ECLI:NL:GHDHA:2019:321
Gerechtshof Den Haag
- Rekestprocedure
- G.J. van Leijenhorst
- A.E. Sutorius-van Hees
- K. van Barneveld-Peters
- Rechtspraak.nl
Vernietiging omgangsregeling tussen vader en minderjarige; belangen van het kind
In deze zaak heeft het Gerechtshof Den Haag op 30 januari 2019 uitspraak gedaan in een hoger beroep betreffende de omgangsregeling tussen een vader en zijn minderjarige kind. De moeder, verzoekster in hoger beroep, had eerder een beschikking van de rechtbank Den Haag aangevochten waarin een voorlopige omgangsregeling was vastgesteld. De moeder stelde dat omgang met de vader in strijd was met de belangen van de minderjarige, gezien de problematische relatie tussen de ouders en de angsten die zowel zij als de minderjarige ervoeren. De vader, verweerder in hoger beroep, voerde aan dat omgang in het belang van de minderjarige was en dat hij recht had op contact met zijn kind.

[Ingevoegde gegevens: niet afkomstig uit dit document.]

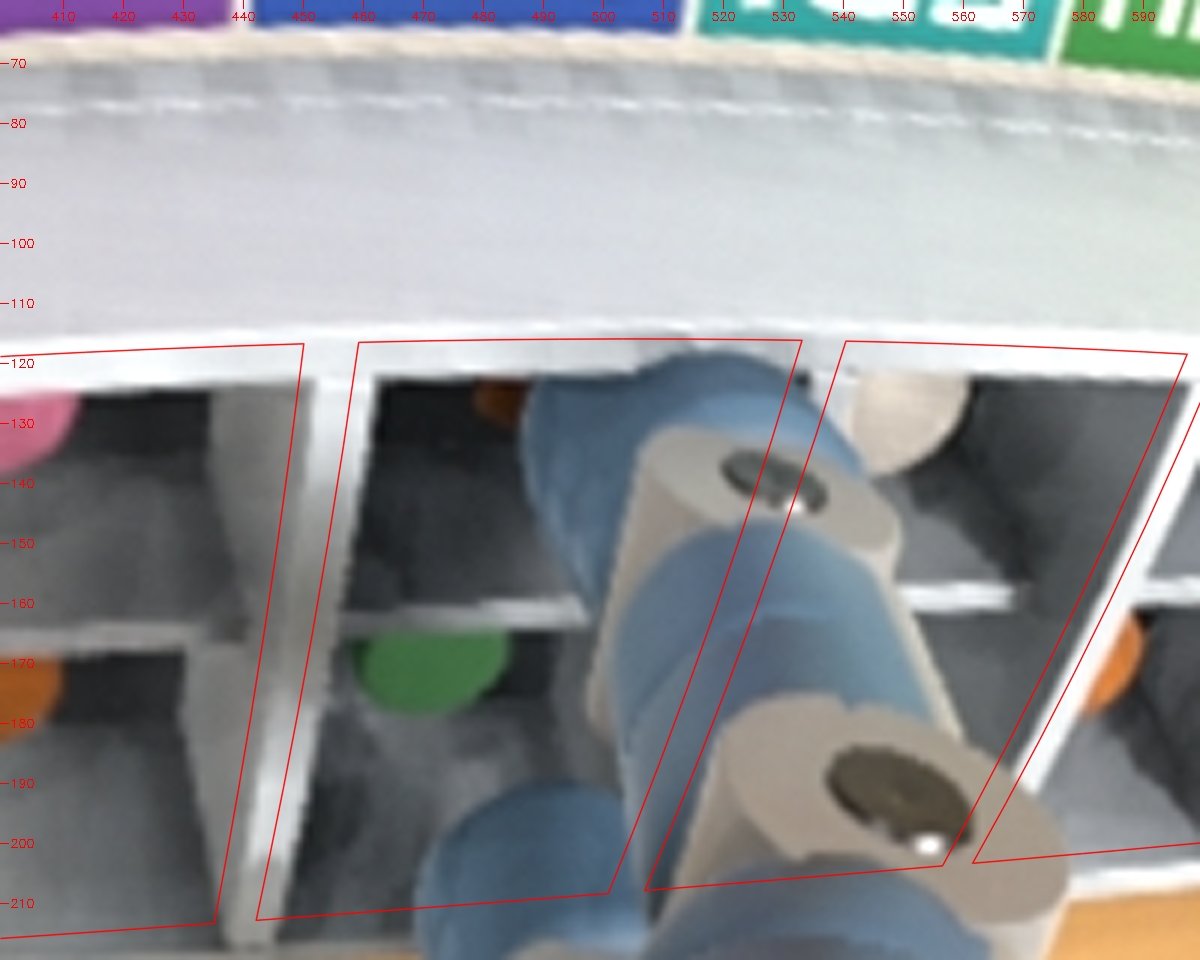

Het hof heeft vastgesteld dat de vader de biologische vader is van de minderjarige en dat er een nauwe persoonlijke betrekking bestaat, ondanks het feit dat de ouders niet samenwoonden. Het hof heeft echter ook rekening gehouden met de zorgen van de moeder en de impact van de omgang op de minderjarige, die nog zeer jong is en afhankelijk van de moeder. De moeder heeft aangegeven dat de omgang met de vader schadelijk zou zijn voor de ontwikkeling van de minderjarige, vooral gezien de angsten die zij en haar andere kind ervaren.
Na zorgvuldige overweging heeft het hof besloten de bestreden beschikking te vernietigen en te bepalen dat er voorlopig geen omgang tussen de vader en de minderjarige zal plaatsvinden. Het hof heeft de proceskosten gecompenseerd, wat gebruikelijk is in familierechtelijke zaken. Deze uitspraak benadrukt het belang van de belangen van het kind in omgangsregelingen en de noodzaak om zorgvuldig om te gaan met situaties waarin er zorgen zijn over de veiligheid en het welzijn van minderjarigen.